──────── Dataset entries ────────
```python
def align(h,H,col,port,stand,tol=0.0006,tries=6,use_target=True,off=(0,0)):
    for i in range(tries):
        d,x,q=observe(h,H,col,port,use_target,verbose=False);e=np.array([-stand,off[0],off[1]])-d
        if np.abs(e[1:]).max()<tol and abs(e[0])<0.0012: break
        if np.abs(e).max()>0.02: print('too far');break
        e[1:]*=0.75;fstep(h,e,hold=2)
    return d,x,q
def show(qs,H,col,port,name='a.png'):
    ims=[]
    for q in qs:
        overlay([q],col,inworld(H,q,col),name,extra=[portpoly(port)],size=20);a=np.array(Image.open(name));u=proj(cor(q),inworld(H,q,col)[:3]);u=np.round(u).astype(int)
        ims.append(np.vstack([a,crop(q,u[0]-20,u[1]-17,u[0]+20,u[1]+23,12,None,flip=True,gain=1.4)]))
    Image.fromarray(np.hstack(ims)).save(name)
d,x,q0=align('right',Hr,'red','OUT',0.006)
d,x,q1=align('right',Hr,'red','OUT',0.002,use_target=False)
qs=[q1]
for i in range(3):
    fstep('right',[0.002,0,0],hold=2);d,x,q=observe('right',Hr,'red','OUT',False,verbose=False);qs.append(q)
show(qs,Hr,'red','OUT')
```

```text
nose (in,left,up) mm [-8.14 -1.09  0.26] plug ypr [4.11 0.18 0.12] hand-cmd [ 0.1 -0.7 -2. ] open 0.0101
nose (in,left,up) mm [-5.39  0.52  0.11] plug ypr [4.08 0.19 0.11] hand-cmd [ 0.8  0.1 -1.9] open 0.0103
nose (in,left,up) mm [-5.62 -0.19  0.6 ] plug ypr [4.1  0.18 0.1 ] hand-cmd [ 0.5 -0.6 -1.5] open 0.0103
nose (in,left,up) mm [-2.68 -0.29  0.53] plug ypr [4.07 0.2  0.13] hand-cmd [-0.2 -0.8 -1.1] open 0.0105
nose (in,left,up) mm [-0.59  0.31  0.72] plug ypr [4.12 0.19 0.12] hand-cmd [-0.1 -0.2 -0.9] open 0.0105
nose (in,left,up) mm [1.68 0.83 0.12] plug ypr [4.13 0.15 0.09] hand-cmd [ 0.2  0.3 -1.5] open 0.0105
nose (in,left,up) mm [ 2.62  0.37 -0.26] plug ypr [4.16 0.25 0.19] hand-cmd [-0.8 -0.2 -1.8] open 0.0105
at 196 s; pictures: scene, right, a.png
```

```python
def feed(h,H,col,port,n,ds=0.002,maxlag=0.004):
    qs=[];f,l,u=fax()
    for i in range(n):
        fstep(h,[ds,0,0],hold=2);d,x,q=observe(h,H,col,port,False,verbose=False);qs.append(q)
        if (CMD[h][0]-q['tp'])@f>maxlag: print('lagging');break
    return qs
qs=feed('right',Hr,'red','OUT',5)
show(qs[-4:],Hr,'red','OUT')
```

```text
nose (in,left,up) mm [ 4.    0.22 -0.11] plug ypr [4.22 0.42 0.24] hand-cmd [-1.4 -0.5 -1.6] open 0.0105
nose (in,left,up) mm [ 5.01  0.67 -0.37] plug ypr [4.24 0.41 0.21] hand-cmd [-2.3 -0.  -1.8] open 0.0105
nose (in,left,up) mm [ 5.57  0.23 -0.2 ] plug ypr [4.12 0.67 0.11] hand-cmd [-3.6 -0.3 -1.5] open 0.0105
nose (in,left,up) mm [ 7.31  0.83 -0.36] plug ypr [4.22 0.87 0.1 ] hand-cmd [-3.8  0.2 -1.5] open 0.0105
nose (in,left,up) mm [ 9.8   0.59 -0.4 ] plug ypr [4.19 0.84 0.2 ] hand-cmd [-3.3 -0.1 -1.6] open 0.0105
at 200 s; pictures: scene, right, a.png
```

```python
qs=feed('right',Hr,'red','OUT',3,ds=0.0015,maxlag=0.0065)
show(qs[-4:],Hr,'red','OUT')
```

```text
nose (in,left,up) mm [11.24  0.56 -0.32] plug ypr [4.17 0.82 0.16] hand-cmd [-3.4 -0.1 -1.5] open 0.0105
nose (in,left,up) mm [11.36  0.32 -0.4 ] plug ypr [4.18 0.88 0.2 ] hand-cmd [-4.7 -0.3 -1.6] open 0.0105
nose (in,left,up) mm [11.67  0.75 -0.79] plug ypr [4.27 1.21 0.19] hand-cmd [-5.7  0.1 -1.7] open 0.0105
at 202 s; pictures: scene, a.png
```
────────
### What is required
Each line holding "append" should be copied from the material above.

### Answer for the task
        ims.append(np.vstack([a,crop(q,u[0]-20,u[1]-17,u[0]+20,u[1]+23,12,None,flip=True,gain=1.4)]))
    fstep('right',[0.002,0,0],hold=2);d,x,q=observe('right',Hr,'red','OUT',False,verbose=False);qs.append(q)
        fstep(h,[ds,0,0],hold=2);d,x,q=observe(h,H,col,port,False,verbose=False);qs.append(q)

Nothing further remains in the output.